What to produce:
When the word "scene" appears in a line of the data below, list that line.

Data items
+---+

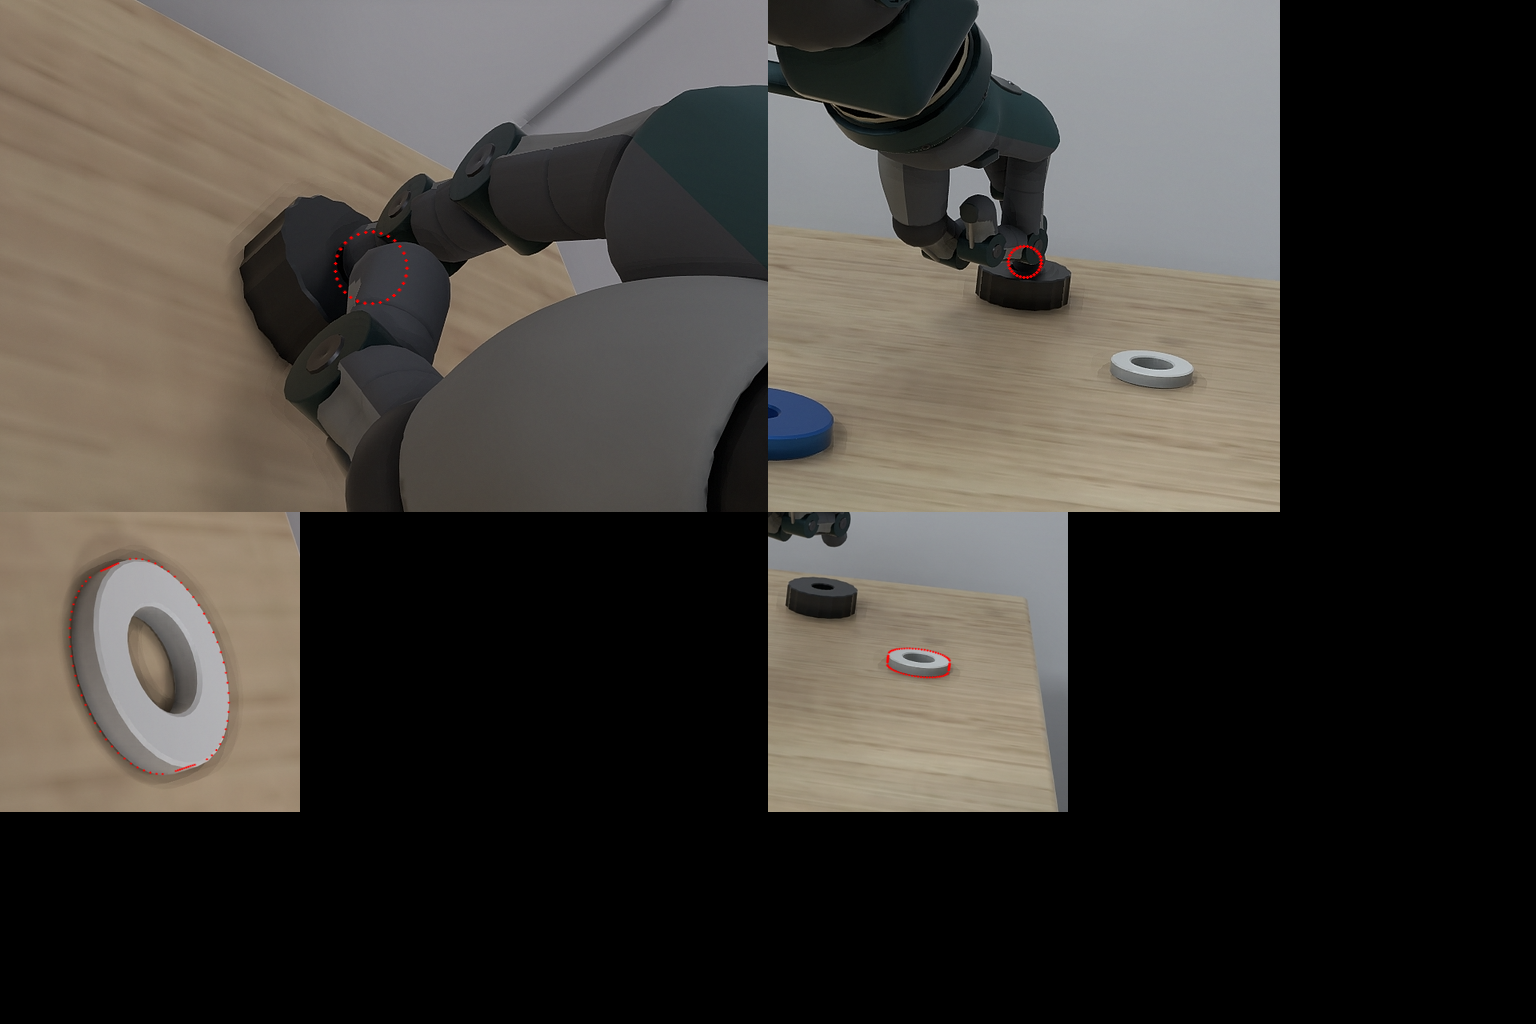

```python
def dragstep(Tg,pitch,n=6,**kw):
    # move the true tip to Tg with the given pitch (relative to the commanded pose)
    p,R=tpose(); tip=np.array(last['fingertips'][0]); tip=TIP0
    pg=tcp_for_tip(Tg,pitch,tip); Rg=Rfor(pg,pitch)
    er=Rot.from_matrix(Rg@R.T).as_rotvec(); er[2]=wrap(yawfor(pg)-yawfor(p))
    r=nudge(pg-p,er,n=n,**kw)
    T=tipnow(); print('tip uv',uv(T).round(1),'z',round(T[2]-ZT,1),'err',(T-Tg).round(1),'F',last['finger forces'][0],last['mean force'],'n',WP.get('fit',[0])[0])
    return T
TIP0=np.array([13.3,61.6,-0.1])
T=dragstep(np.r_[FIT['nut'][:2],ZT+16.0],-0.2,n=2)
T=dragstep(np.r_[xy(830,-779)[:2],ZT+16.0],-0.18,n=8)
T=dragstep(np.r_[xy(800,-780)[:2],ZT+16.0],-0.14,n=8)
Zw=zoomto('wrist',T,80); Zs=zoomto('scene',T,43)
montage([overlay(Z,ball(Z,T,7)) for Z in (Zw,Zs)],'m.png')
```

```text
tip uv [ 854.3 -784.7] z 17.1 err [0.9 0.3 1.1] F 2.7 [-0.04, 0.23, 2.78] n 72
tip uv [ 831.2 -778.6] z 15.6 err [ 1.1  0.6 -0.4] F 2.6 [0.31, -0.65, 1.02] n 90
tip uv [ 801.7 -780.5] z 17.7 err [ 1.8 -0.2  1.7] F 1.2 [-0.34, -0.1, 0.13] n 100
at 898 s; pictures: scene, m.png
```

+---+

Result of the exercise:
Zw=zoomto('wrist',T,80); Zs=zoomto('scene',T,43)
at 898 s; pictures: scene, m.png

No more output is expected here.